We want to be able to solve the problem of smart contracts and external world connections, the most important thing is how we connect the contract with the entire external world.

And Oracle can make our smart contracts do cross-chain. And these features allow our smart contracts to interact with other data, bringing new capabilities to our smart contracts.

Ultimately, we want to generate a new end-to-end architecture, and security is a very important point. If this end-to-end architecture is not secure, we can't have a reliable contract.

Sign a binding agreement between the oracle and the smart contract

A reliable and secure smart contract requires a decentralized contract that can reach a consensus on all copies or copies, and we generate a binding agreement. In fact, on the blockchain, we want it to be a very secure network. And Oracle needs to make such a commitment, all systems generate a reliable commitment, Oracle and smart contracts are tied together by commitment, we have a number of security initiatives, that is, we use decentralization to protect Oracle security. There is a contract between Oracle and the smart contract, and if Oracle fails to fulfill the contract, it will suffer losses.

Let's take a look at the specific details of the problem. The details of the problem are that we have decentralized calculations, it has thousands of nodes, it provides protection, and they are all independent node operators, they all perform the same copy. If we have a single centralized node operator, we have the same pattern. Because we have an end-to-end architecture, our first direction is that we have multiple node operators who execute smart contracts and then save the entire contract, they conduct security assessments and then raise security to a certain level. .

Once we get decentralized data on the oracle, and you get reliable data, you can do decentralization.

For us, inspiring decentralized applications requires us to have a very secure model and a very secure operating environment. In addition, if we do not have these bindings mentioned above, we may suffer other losses. At the same time, we also hope that with such an agreement, these losses can be minimized.

Decentralized finance is fully realized through a decentralized oracle

During the run, our oracle is responsible for unique tasks that add data provisioning, data requests, and critical calculations in a very secure situation.

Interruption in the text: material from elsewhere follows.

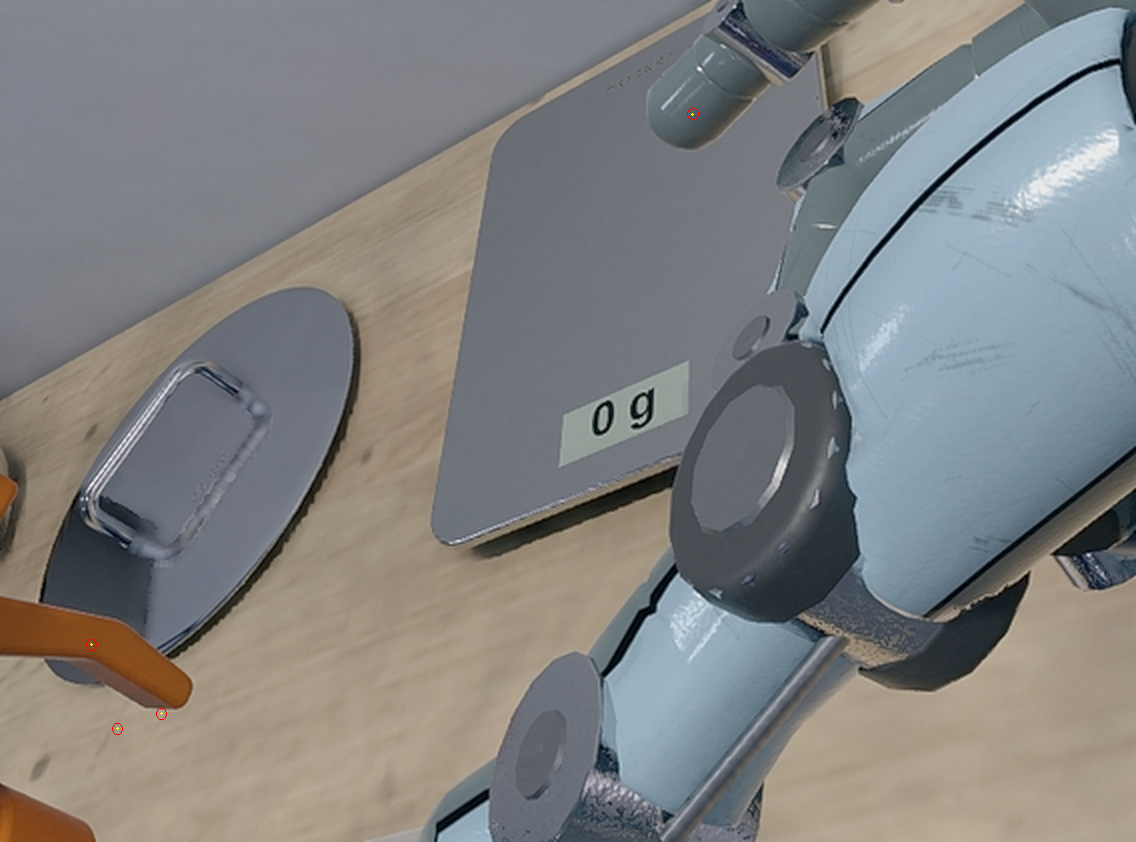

For us, we can achieve very secure decentralized finance through a decentralized oracle, our customers can trust us, and they can also use our entire mechanism as a reliable and reliable mechanism. At the same time, reliability is not the only goal we have to build. In the future, we will build the entire trust network. We need to build more reliability and security based on more historical data and more active nodes. At the same time, we can also prove its past fairness by accessing data.

So when it comes to the issue of trust, we say that the basis of the past is very important. To this end, we have set up a new platform to establish our security decentralization.

Town Crier: A predictor based on a trusted execution environment


The trusted execution environment not only has a small attack surface, but also achieves confidentiality. The specific performance is as follows:

  1. The node cannot view the operation data;
  2. The data under the chain/operating data is kept secret;
  3. Payment of qualification management to achieve confidentiality;

Under such a mechanism, we can access more nodes and systems while creating better reliability and security.

For us, we must be able to safely extend it to the entire platform for the smart contract issue on the pass. This is our vision. We also want to see which are the most important components of a defense-in-depth strategy.